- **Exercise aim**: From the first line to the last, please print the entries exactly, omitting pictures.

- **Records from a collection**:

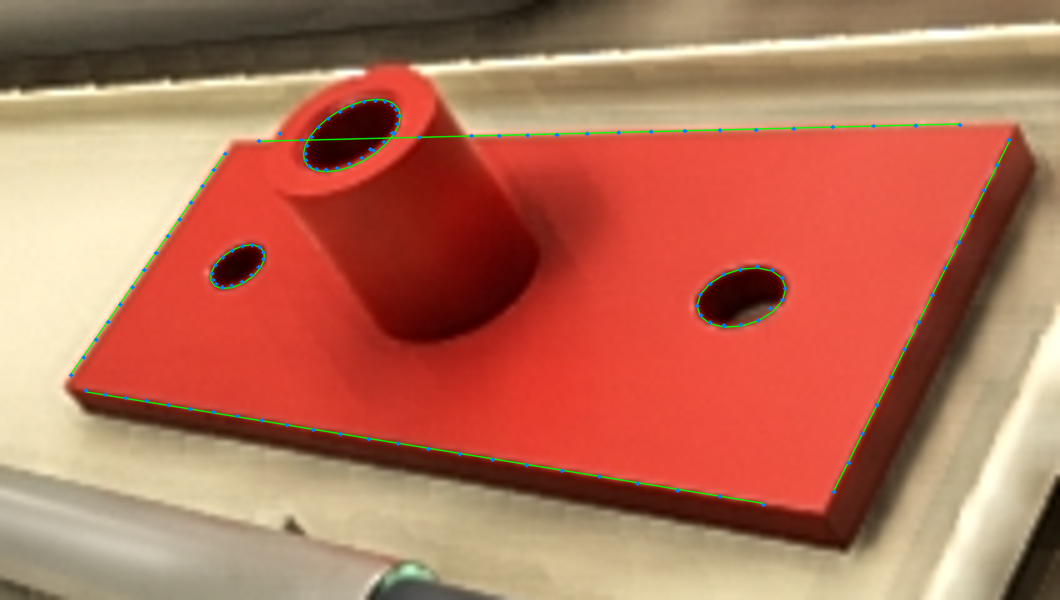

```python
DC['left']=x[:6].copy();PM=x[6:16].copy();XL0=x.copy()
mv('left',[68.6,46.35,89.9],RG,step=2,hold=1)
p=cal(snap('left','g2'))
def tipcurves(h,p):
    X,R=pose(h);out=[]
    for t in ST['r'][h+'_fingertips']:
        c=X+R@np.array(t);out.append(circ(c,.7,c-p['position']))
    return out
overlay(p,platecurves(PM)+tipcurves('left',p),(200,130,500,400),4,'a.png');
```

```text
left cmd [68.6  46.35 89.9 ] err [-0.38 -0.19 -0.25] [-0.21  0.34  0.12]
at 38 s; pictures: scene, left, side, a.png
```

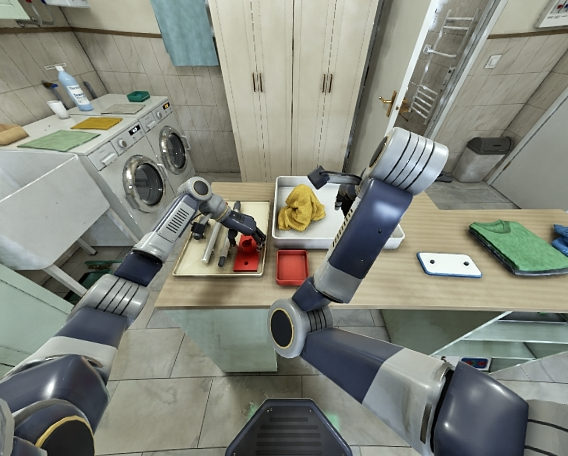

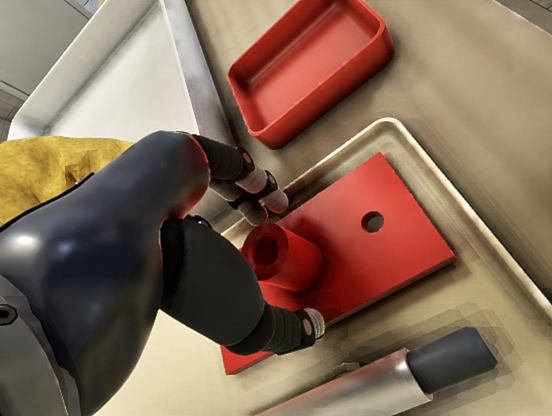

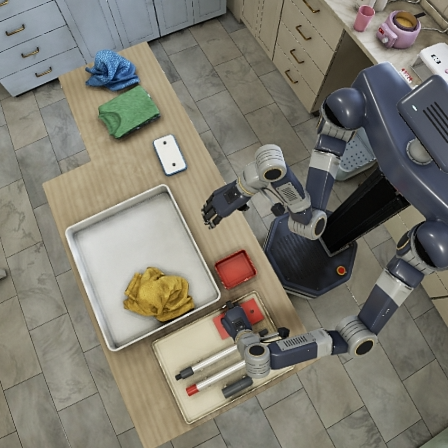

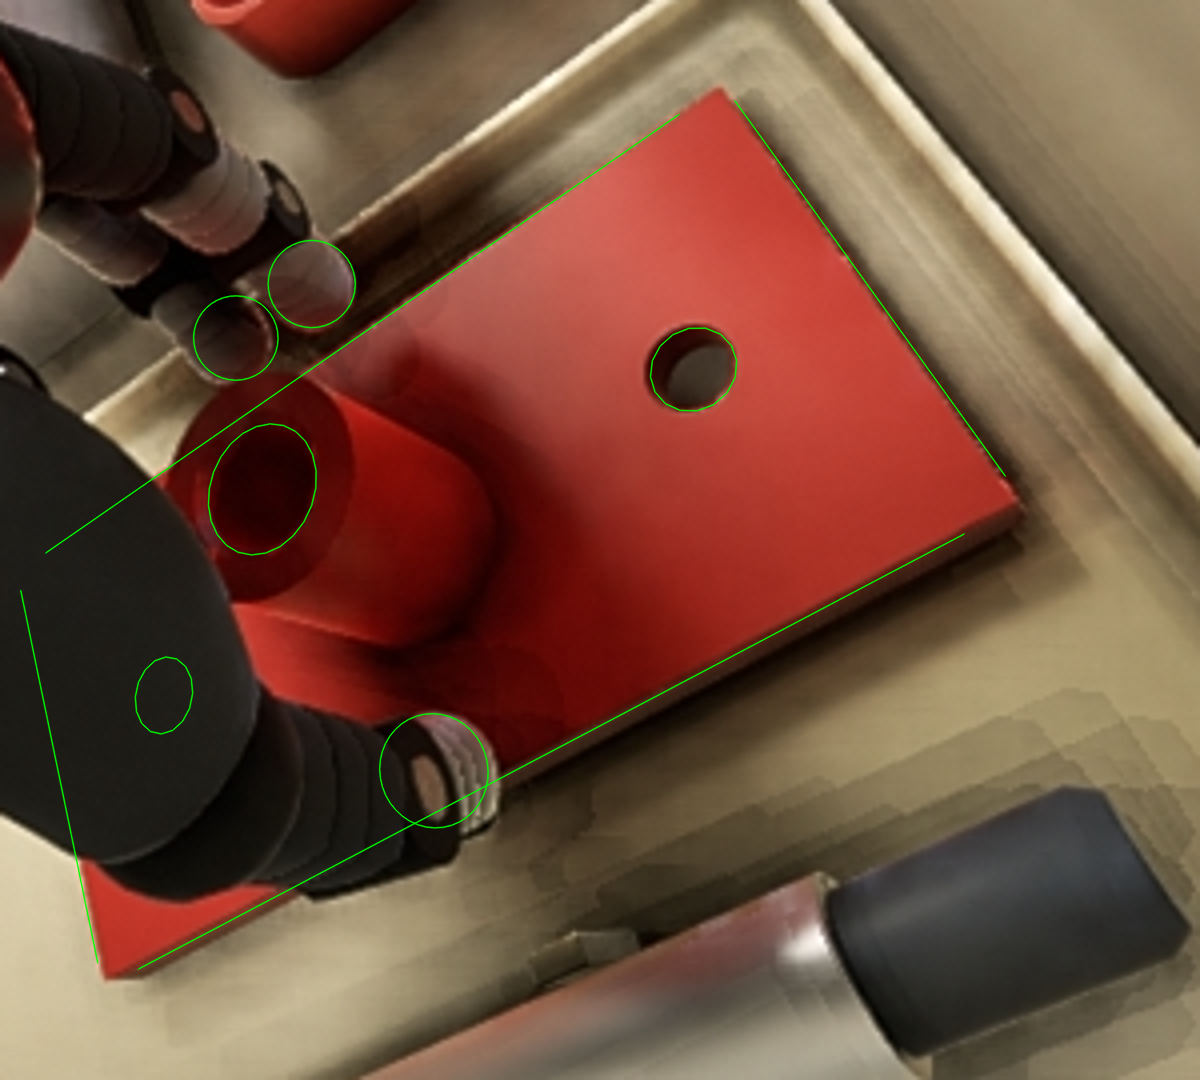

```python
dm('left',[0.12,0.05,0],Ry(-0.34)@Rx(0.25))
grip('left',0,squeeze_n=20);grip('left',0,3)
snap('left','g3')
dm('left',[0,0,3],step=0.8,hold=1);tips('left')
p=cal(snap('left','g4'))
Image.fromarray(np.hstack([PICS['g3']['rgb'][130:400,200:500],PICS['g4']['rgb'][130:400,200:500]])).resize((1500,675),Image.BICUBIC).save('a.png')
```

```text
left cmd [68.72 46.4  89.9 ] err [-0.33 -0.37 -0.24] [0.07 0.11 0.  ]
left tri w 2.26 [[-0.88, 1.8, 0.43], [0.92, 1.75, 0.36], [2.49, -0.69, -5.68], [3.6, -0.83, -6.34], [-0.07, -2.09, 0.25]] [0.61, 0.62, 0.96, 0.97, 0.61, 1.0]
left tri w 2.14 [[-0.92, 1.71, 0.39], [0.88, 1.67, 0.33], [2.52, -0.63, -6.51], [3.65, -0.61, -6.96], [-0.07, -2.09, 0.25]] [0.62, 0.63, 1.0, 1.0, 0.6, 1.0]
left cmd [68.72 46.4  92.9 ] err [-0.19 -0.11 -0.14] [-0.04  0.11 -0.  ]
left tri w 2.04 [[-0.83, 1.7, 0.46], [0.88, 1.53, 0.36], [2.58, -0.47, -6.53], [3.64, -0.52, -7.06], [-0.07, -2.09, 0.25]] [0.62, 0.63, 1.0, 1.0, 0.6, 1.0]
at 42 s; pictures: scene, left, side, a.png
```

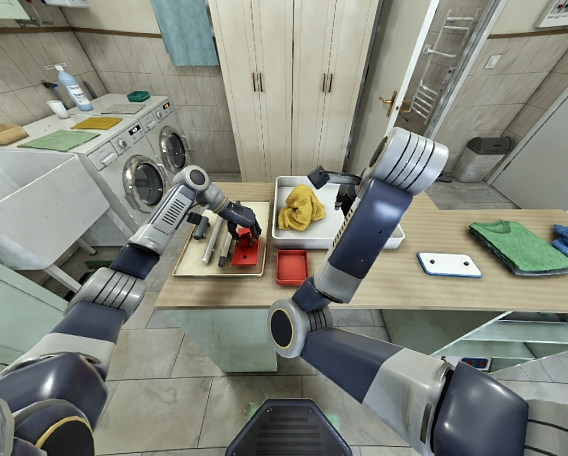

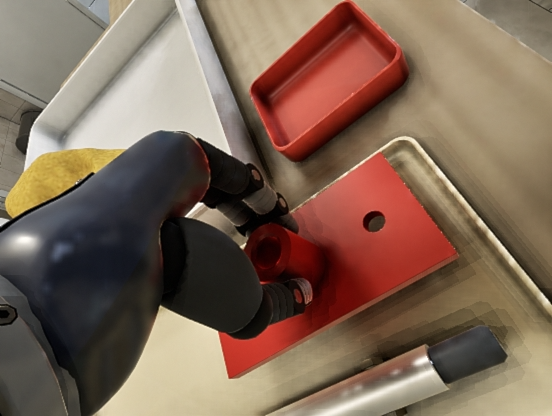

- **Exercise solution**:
```python
DC['left']=x[:6].copy();PM=x[6:16].copy();XL0=x.copy()
mv('left',[68.6,46.35,89.9],RG,step=2,hold=1)
p=cal(snap('left','g2'))
def tipcurves(h,p):
    X,R=pose(h);out=[]
    for t in ST['r'][h+'_fingertips']:
        c=X+R@np.array(t);out.append(circ(c,.7,c-p['position']))
    return out
overlay(p,platecurves(PM)+tipcurves('left',p),(200,130,500,400),4,'a.png');
```

```text
left cmd [68.6  46.35 89.9 ] err [-0.38 -0.19 -0.25] [-0.21  0.34  0.12]
at 38 s; pictures: scene, left, side, a.png
```





```python
dm('left',[0.12,0.05,0],Ry(-0.34)@Rx(0.25))
grip('left',0,squeeze_n=20);grip('left',0,3)
snap('left','g3')
dm('left',[0,0,3],step=0.8,hold=1);tips('left')
p=cal(snap('left','g4'))
Image.fromarray(np.hstack([PICS['g3']['rgb'][130:400,200:500],PICS['g4']['rgb'][130:400,200:500]])).resize((1500,675),Image.BICUBIC).save('a.png')
```

```text
left cmd [68.72 46.4  89.9 ] err [-0.33 -0.37 -0.24] [0.07 0.11 0.  ]
left tri w 2.26 [[-0.88, 1.8, 0.43], [0.92, 1.75, 0.36], [2.49, -0.69, -5.68], [3.6, -0.83, -6.34], [-0.07, -2.09, 0.25]] [0.61, 0.62, 0.96, 0.97, 0.61, 1.0]
left tri w 2.14 [[-0.92, 1.71, 0.39], [0.88, 1.67, 0.33], [2.52, -0.63, -6.51], [3.65, -0.61, -6.96], [-0.07, -2.09, 0.25]] [0.62, 0.63, 1.0, 1.0, 0.6, 1.0]
left cmd [68.72 46.4  92.9 ] err [-0.19 -0.11 -0.14] [-0.04  0.11 -0.  ]
left tri w 2.04 [[-0.83, 1.7, 0.46], [0.88, 1.53, 0.36], [2.58, -0.47, -6.53], [3.64, -0.52, -7.06], [-0.07, -2.09, 0.25]] [0.62, 0.63, 1.0, 1.0, 0.6, 1.0]
at 42 s; pictures: scene, left, side, a.png
```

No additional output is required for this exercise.